Monday, June 07, 2010

Bush's Torture Experiments Criticized

By Jason Leopold
June 7, 2010

Physicians for Human Rights has accused the Bush administration of using “war on terror” detainees as human “guinea pigs” to gauge the effectiveness of various torture techniques, a practice that has raised troubling comparisons to Nazi-era human experimentation.

Read on.

1 comment:

Bill from Saginaw said...

High value detainee Zubaydah had a serious breakdown after eleven days of sleep deprivation.

Based upon this "research", the Office of Legal Counsel concluded that ten days of sleep deprivation was lawful, but twelve days would constitute illegal torture.

What?

Public policy was actually made in this manner, behind closed doors, in the immediate aftermath of 9/11?

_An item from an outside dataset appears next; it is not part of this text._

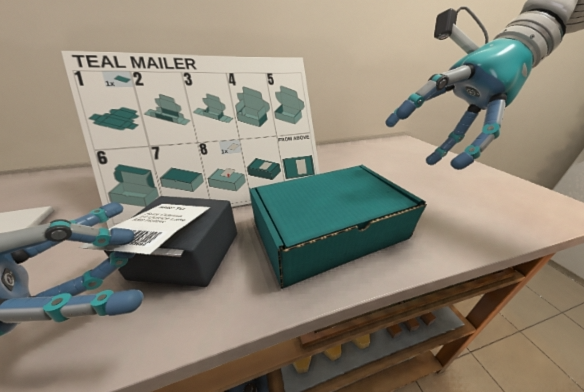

This is shallow, stupid misuse of psuedo-scientific methodology, disingenuous legal reasoning, and a clear violation of international human rights law, all rolled into one.

If Zubaydah the guinea pig had never broken down at all, then sleep deprivation for weeks or even months would have been legal. But if Zubaydah had broken down on the second night in captivity, then supposedly detainees couldn't lawfully be kept awake for longer than a weekend.

Ignorance, cloaked within a fig leaf of legalism, seeks to justify torture.

Eric Holder should take the known facts before a grand jury. Let Cheney, Gonzales, Yoo, Rumsfeld, Bradbury, and Bybee tell a jury how they really, sincerely believed what they were doing was not illegal torture.

Jurors are great bullshit detectors.

Let the criminal justice system work, and let the chips fall where they may.